- Nickname(s): Mitch, Mixed Bag
- Born: April 1989 (age 36) South London, England

World Series of Poker
- Bracelet: none
- Final table: 1
- Money finishes: 3

European Poker Tour
- Money finish: 1

= James Mitchell (poker player) =

English poker player (born 1989)

James Mitchell (born 1989) is an English professional poker player from London, best known for winning the 2010 Irish Poker Open in Dublin.

Educated at King's College School in Wimbledon, Mitchell started his online poker career playing £2.50 sit-and-go tournaments using $50 in has father's Ladbrokes account as his initial stake. In an interview with Bluff Europe magazine Mitchell revealed that he quickly built it up to $60,000 playing small buy-in tournaments and then six max cash games but then went on to lose around $45,000 in two days. Mitchell confirmed in the same interview that though unnamed, he featured in an article in the Daily Telegraph about pupils at King's College allegedly becoming addicted to Internet poker.

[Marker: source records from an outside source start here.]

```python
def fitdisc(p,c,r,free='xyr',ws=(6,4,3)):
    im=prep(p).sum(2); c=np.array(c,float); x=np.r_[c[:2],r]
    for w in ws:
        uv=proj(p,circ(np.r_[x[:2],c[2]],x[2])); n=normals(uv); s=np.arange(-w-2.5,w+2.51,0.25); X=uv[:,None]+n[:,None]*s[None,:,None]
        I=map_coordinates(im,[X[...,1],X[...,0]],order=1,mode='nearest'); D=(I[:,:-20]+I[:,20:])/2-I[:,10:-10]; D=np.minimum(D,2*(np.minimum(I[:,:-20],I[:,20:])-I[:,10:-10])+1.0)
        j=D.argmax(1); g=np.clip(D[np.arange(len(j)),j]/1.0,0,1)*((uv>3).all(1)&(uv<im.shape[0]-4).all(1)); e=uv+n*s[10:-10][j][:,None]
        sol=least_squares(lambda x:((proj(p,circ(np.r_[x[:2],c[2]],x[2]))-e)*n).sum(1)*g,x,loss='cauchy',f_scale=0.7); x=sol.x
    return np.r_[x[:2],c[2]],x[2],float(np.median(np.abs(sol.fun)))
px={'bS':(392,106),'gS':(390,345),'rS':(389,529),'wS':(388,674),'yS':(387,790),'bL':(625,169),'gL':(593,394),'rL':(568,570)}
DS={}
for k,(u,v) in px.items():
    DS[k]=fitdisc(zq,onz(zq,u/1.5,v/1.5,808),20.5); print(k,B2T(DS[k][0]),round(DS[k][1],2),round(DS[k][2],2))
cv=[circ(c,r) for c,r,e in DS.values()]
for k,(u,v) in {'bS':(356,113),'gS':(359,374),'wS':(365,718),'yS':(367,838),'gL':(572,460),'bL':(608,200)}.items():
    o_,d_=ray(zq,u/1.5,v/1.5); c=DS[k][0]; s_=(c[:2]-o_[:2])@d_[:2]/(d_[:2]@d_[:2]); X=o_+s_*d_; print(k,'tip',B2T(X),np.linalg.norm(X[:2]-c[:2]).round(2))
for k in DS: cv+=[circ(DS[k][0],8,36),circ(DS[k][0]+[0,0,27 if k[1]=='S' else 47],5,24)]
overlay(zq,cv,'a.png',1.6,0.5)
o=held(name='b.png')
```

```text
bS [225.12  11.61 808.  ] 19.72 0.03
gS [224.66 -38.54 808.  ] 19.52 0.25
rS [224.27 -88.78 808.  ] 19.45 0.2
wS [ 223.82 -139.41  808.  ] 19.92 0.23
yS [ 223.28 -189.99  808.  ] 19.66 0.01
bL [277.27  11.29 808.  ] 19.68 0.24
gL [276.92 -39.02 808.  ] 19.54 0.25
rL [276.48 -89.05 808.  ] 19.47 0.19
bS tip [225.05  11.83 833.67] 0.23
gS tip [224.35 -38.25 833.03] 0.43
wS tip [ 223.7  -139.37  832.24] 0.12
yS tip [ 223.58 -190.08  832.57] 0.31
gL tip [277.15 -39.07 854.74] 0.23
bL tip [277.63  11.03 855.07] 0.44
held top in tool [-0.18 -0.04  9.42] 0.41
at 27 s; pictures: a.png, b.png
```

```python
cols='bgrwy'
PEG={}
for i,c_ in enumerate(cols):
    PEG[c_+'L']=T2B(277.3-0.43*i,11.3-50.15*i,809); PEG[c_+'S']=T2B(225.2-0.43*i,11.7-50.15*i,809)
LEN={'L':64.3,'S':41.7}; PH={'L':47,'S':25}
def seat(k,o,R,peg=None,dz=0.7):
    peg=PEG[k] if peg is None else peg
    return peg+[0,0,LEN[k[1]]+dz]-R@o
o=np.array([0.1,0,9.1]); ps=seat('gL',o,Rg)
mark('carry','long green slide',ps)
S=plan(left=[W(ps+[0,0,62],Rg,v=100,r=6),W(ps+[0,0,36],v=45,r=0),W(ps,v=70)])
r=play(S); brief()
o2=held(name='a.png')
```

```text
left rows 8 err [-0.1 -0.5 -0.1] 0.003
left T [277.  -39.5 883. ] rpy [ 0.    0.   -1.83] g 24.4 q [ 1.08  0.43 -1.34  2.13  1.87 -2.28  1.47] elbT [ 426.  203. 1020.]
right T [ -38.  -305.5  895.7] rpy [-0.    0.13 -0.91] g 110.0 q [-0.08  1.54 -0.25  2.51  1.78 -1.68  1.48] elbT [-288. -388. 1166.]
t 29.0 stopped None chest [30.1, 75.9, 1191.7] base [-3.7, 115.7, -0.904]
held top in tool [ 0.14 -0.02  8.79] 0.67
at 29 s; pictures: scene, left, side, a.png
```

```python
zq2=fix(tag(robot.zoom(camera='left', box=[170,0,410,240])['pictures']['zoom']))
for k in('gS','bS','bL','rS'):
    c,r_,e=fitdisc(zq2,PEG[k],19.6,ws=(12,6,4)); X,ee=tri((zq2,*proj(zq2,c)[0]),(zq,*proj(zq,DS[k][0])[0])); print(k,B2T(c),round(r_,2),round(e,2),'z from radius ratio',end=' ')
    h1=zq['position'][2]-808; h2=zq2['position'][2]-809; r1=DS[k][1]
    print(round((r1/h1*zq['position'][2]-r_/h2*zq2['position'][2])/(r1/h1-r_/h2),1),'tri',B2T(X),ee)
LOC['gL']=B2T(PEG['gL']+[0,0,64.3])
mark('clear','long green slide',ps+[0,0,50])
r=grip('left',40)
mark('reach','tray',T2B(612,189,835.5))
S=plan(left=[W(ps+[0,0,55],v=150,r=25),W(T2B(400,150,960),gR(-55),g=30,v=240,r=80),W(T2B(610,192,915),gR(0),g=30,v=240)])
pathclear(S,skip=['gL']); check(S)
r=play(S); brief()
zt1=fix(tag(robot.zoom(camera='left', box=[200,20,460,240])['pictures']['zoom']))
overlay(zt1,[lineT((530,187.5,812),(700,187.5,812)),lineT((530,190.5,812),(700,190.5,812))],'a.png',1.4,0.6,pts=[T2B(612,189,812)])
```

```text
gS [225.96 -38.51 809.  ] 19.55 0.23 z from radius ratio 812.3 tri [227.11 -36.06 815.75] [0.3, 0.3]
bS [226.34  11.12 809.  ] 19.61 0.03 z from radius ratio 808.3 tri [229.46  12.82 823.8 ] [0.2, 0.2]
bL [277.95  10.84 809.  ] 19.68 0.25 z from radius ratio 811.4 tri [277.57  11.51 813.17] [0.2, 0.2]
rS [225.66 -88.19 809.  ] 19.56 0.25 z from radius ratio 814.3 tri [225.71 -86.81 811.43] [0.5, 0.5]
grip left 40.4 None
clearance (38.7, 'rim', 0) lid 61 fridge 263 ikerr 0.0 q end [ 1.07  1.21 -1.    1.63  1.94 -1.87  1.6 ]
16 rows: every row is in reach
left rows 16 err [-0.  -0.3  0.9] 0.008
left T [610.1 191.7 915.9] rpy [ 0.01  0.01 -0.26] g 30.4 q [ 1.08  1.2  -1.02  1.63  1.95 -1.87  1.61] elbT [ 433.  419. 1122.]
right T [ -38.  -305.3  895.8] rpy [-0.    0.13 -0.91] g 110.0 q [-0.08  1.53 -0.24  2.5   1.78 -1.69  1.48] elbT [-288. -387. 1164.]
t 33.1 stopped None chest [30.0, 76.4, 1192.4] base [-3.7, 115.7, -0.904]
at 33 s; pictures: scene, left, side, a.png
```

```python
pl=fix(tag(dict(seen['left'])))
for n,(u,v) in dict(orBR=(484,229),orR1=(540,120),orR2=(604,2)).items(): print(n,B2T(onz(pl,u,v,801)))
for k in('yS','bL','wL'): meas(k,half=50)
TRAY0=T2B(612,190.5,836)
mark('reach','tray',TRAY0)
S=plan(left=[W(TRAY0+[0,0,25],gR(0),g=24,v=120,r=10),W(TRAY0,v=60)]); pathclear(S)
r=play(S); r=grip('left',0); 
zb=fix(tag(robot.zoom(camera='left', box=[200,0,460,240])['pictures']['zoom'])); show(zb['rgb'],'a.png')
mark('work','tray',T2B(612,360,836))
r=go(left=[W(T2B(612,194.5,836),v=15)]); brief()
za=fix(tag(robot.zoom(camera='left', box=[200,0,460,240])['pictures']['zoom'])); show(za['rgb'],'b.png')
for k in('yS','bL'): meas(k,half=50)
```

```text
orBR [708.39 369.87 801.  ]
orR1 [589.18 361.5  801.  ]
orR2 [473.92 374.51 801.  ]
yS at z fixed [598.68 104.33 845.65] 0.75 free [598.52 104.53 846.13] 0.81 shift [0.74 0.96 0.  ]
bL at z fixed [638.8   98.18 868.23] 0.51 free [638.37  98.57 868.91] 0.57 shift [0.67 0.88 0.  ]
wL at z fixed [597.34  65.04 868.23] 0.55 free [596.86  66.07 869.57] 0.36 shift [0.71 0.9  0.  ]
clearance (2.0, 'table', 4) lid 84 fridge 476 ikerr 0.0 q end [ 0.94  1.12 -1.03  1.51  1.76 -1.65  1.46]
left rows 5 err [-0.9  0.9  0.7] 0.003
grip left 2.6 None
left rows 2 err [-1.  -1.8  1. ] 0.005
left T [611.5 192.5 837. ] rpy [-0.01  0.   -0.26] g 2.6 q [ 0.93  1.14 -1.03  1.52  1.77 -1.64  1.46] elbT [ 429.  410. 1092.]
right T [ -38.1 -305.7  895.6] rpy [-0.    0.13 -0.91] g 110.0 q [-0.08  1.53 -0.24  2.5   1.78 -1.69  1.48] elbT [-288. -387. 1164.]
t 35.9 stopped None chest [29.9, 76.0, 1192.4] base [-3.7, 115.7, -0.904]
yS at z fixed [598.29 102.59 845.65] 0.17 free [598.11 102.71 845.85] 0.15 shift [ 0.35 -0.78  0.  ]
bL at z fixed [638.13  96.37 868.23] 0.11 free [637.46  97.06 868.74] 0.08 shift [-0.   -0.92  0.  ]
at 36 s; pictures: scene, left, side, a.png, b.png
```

Mitchell first came to national attention after finishing third behind Sam Trickett in the Luton leg of the Grosvenor UK Poker Tour on 10 August 2008 where he pocketed £45,100. Other good results on the UK poker circuit included a sixth-place finish in the Dusk Till Dawn Main Event in May 2009 for £11,250 and a runner up spot at the London Poker Circuit Super Stack on 26 July 2009 for another £5,750. He later finished second at the World Heads Up Poker Championship in October 2009 to Bambos Xanthos.

On 5 April 2010 won the Irish Poker Open. Mitchell beat Irishman Paul Carr heads up to take the €600,000 first prize.

Mitchell also took part in the 2010 World Series of Poker Europe, finishing 31st place in the £10,000 buy-in Main Event.

His first tournament win in 2011 came in the €500 PLO event at EPT Deauville on 31 January where he finished fifth for €1,510.